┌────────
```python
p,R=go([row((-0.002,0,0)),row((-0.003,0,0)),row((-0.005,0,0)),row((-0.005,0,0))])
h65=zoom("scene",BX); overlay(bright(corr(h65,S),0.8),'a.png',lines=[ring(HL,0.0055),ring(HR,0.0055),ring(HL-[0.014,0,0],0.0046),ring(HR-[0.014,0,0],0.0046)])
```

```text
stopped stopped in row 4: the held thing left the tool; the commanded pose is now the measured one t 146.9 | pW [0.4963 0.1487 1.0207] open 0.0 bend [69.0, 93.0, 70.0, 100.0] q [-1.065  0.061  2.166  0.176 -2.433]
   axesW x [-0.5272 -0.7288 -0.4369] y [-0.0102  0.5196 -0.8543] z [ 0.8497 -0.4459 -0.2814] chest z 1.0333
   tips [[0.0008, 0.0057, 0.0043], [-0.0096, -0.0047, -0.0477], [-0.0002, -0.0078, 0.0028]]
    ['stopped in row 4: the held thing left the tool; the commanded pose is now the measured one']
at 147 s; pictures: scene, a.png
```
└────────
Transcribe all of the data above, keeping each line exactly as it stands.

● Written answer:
```python
p,R=go([row((-0.002,0,0)),row((-0.003,0,0)),row((-0.005,0,0)),row((-0.005,0,0))])
h65=zoom("scene",BX); overlay(bright(corr(h65,S),0.8),'a.png',lines=[ring(HL,0.0055),ring(HR,0.0055),ring(HL-[0.014,0,0],0.0046),ring(HR-[0.014,0,0],0.0046)])
```

```text
stopped stopped in row 4: the held thing left the tool; the commanded pose is now the measured one t 146.9 | pW [0.4963 0.1487 1.0207] open 0.0 bend [69.0, 93.0, 70.0, 100.0] q [-1.065  0.061  2.166  0.176 -2.433]
   axesW x [-0.5272 -0.7288 -0.4369] y [-0.0102  0.5196 -0.8543] z [ 0.8497 -0.4459 -0.2814] chest z 1.0333
   tips [[0.0008, 0.0057, 0.0043], [-0.0096, -0.0047, -0.0477], [-0.0002, -0.0078, 0.0028]]
    ['stopped in row 4: the held thing left the tool; the commanded pose is now the measured one']
at 147 s; pictures: scene, a.png
```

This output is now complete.